Norway’s Socialist Left party (SV) went ahead and elected Audun Lysbakken as its new leader over the weekend, despite a week of crisis that began with Lysbakken’s forced resignation as a government minister. Now SV needs to regain confidence, find and promote a new major issue that will attract voters, and figure out how or even whether it can remain in the country’s three-party government coalition led by Labour Prime Minister Jens Stoltenberg.
The challenges facing SV are daunting for even the most hard-core political veteran, but Lysbakken and his fellow SV officials vowed to move forward. He claimed he’d renew SV by championing “the best of our traditions,” environmental and social justice. Only 15 of of 207 delegates at the party’s national meeting in Lillestrøm submitted blank ballots to protest Lysbakken’s election. No other candidate had emerged to run against him. After disastrous results in last fall’s municipal elections, the majority within SV still think the 34-year-old Lysbakken from Bergen is best-suited to re-energize the party.
“The biggest challenge SV has isn’t the current crisis (which involved funding violations in Lysbakken’s former ministry),” Erik Solheim, a former SV leader who now serves as a government minister (statsråd) in charge of foreign aid and environmental issues, told newspaper Aftenposten. “There’s a storm in the media now, but it will be forgotten. The biggest challenge is to outline a political project that will catch voter attention. We don’t have that. We must have that.”
Solheim and other SV politicians want to shift public attention from crisis and the “mistakes” made during Lysbakken’s ministerial tenure back to political issues, like extending the school day in Norway. But it was the trouble Lysbakken got into, over the funding violations and conflicts of interest while he headed the ministry in charge of family and equality issues, that dominated headlines and the party’s national meeting over the weekend.
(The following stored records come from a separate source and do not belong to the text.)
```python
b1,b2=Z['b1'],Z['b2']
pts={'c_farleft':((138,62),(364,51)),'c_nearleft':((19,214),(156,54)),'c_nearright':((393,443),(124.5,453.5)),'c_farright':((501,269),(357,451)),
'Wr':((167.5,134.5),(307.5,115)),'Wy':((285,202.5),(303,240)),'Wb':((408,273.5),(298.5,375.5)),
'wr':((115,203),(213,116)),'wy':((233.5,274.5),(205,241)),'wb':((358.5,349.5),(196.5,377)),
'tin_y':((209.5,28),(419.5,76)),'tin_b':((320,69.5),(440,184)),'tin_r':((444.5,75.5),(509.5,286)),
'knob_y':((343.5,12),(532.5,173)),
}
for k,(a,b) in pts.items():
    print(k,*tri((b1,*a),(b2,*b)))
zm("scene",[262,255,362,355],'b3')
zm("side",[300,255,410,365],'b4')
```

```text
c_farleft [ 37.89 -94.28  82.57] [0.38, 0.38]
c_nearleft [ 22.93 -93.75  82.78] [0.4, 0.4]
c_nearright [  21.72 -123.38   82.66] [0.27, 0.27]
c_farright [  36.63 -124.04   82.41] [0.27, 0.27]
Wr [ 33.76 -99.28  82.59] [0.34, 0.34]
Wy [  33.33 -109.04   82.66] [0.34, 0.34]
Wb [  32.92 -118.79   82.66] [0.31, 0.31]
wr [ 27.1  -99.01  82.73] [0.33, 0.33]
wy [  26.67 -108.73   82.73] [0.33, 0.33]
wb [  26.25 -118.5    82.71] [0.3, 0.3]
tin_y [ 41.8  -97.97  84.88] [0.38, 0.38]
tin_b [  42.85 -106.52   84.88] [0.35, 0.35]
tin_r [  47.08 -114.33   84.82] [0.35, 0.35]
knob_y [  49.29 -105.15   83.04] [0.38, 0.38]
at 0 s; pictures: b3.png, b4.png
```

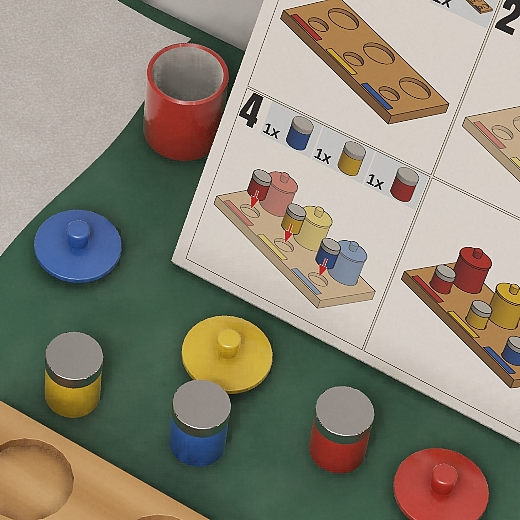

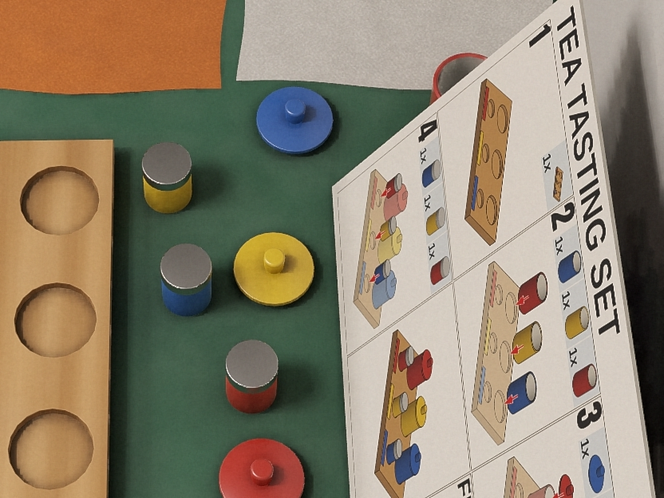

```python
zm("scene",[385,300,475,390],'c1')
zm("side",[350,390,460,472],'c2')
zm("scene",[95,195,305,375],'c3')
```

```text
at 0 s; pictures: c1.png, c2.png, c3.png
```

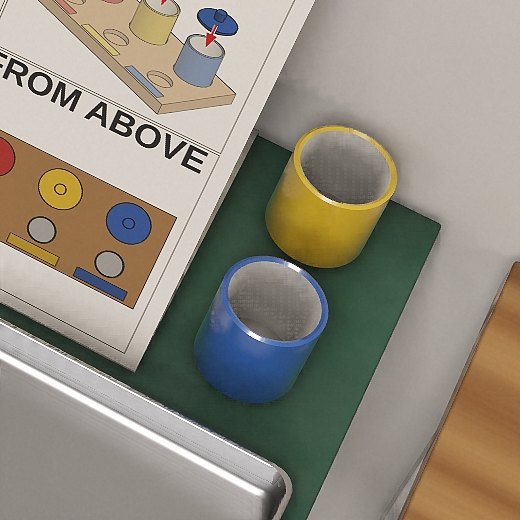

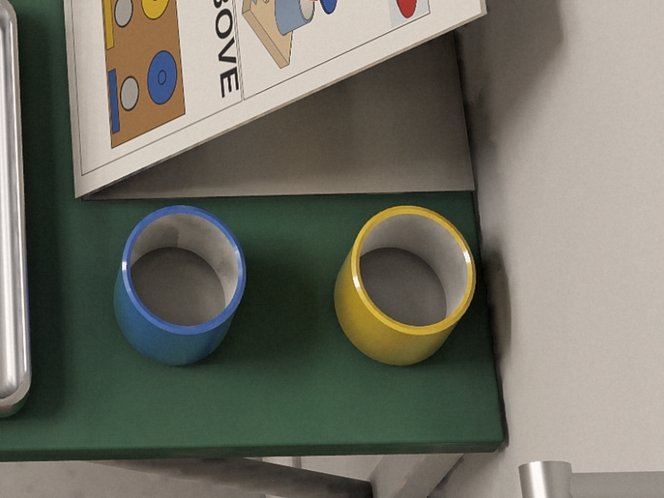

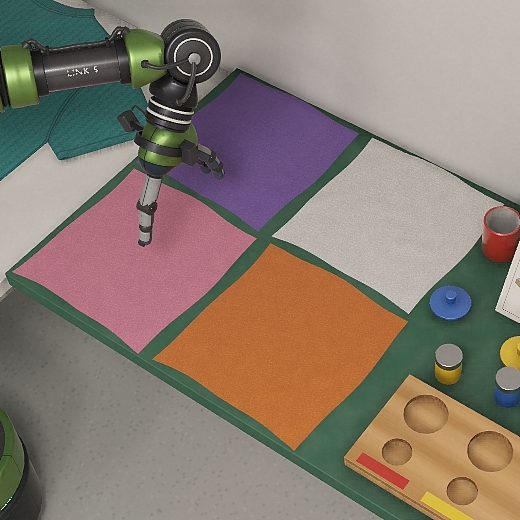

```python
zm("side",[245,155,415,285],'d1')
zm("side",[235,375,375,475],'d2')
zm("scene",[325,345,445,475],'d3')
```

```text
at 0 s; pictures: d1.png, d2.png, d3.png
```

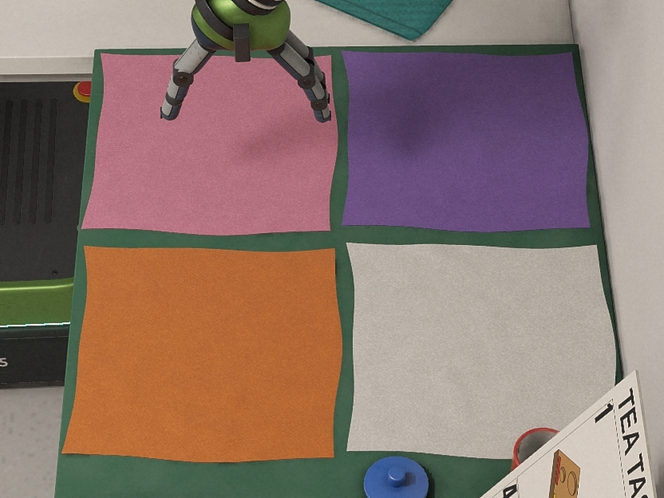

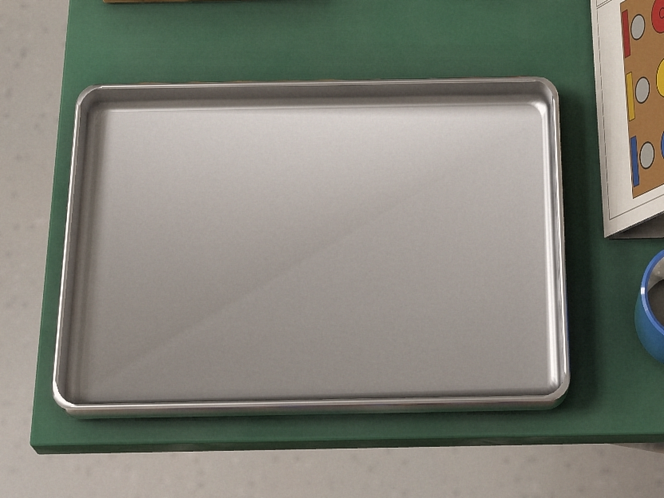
His planned election as new party leader came at the worst possible time, and both he and other party officials, not least outgoing SV leader and education minister Kristin Halvorsen, had to defend his sole candidacy repeatedly.
“It would be nonsense to claim anything else than that what we’ve been through is negative for SV,” Lysbakken said at a time that should have been a victorious, festive occasion to revive a party already struggling in public opinion polls. “But what should I do? Run and hide somewhere?” Instead, Lysbakken said, he opted to move forward with head held high.
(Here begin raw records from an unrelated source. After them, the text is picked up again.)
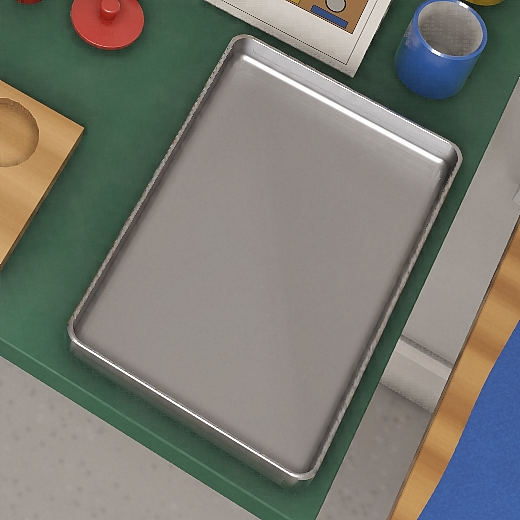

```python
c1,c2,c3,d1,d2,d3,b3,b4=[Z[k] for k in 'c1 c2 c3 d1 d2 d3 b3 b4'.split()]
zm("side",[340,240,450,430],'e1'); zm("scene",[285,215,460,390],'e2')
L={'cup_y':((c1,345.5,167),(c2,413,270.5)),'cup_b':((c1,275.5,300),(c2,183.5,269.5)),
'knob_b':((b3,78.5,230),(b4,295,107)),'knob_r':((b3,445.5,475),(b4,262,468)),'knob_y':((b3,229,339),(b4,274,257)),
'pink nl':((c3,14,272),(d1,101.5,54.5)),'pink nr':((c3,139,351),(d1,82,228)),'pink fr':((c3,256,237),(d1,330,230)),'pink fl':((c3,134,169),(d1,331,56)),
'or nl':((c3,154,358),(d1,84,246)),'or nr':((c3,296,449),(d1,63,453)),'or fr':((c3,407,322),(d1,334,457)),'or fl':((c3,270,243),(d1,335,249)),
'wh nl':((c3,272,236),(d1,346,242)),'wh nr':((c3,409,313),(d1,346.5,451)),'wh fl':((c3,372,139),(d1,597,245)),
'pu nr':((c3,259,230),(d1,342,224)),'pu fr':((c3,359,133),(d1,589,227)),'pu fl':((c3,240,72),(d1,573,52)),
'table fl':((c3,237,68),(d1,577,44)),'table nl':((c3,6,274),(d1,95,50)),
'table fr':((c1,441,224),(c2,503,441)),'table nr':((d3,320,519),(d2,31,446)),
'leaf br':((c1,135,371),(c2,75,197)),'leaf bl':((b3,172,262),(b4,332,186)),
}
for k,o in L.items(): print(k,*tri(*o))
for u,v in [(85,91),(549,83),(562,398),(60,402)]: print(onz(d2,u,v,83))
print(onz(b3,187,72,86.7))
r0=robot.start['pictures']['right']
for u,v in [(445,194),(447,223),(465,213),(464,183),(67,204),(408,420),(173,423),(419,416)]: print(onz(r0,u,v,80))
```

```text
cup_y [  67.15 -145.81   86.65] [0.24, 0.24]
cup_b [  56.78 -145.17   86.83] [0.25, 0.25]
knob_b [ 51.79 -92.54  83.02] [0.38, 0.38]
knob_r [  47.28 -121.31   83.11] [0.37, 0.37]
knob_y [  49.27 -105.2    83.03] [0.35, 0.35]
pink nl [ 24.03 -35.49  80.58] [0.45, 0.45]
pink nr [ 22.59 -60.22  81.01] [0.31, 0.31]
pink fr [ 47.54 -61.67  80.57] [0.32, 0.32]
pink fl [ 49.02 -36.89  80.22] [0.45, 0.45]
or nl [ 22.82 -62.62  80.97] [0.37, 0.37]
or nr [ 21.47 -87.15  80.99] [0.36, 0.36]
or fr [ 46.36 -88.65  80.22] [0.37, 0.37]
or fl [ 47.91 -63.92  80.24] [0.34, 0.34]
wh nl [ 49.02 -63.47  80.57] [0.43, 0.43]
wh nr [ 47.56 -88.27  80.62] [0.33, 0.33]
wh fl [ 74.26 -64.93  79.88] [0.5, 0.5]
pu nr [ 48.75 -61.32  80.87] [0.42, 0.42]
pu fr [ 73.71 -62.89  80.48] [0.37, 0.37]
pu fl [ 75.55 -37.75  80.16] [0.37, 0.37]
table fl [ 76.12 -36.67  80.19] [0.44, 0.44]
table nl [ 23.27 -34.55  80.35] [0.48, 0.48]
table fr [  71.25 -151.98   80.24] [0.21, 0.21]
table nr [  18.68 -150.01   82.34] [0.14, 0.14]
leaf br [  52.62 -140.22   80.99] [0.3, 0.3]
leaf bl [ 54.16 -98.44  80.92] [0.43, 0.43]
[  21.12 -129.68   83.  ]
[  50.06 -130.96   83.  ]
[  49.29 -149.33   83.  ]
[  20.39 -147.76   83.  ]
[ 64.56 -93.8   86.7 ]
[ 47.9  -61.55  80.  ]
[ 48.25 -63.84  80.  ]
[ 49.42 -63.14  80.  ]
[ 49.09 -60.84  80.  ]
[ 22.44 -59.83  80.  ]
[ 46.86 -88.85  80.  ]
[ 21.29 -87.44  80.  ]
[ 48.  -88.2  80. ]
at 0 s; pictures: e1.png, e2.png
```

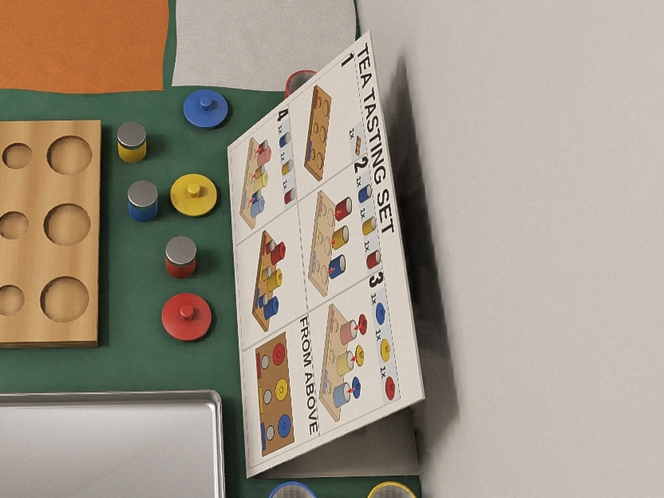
Karin Andersen, an SV veteran and Member of Parliament, told Lysbakken at the party meeting that “we believe in you, but we have a job to do to get folks outside this room to believe in you.”
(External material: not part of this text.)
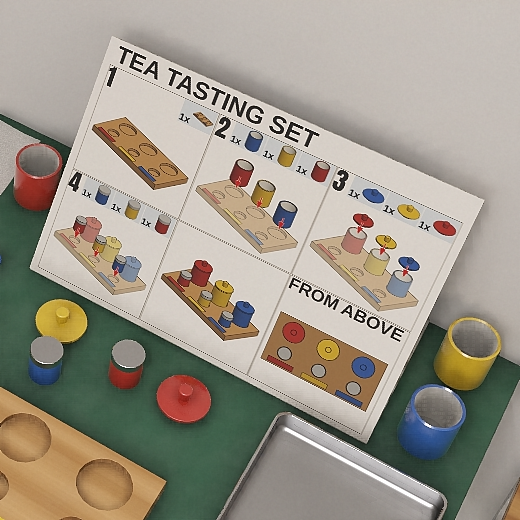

Challenges for Stoltenberg’s coalition, too
The party is also going to need the support of Prime Minister Jens Stoltenberg, who earlier has wanted the leaders of all three parties in his so-called “left-center, red-green” coalition to be government ministers. That allows them to sit in what’s known as the underutvalg, where tough issues have been hashed out by Stoltenberg, as head of the Labour Party, and by the leaders of SV and the Center Party. Now, with Lysbakken declaring himself ineligible for a ministry post even though he’s SV’s leader, Stoltenberg will need to rely on someone else to negotiate convincingly on SV’s behalf.
One option will be for Halvorsen to remain in the powerful underutvalg. A shuffle of the ministerial posts allotted to SV looms likely. Stoltenberg is expected to support SV’s efforts to resolve the awkward situation with what he calls “some practical solution,” because he’s keen to keep the coalition together.
Untimely split over an EU directive
As SV’s crisis flared and speculation swirled over its consequences for the government as well as itself, the coalition was also in the midst of a conflict over an EU directive on rules for part-time workers that has split the coalition. Stoltenberg supports the directive over the objections of both SV and the Center Party, and the two smaller parties confirmed last week they will take dissens. That means their MPs won’t vote in line with Stoltenberg’s Labour MPs, and Labour will need the support of opposition parties like the Conservatives, which it’s likely to get. It’s an uncomfortable situation for Stoltenberg, who otherwise has managed to keep his left-center coalition mostly unified for the past seven years.
Some commentators, like political veteran Arne Strand of newspaper Dagsavisen, have said the Lysbakken/SV crisis is “the beginning of the end” for the Stoltenberg-led government coalition. Meanwhile, Stoltenberg’s Labour Party continues to attract voters, according to recent opinion polls, while both SV and the Center Party struggle as small parties. It’s possible Labour won’t need SV and the Center Party if Labour wins enough votes on its own in the next national election in the fall of 2013, but for now, all three parties will likely work hard to keep the coalition together.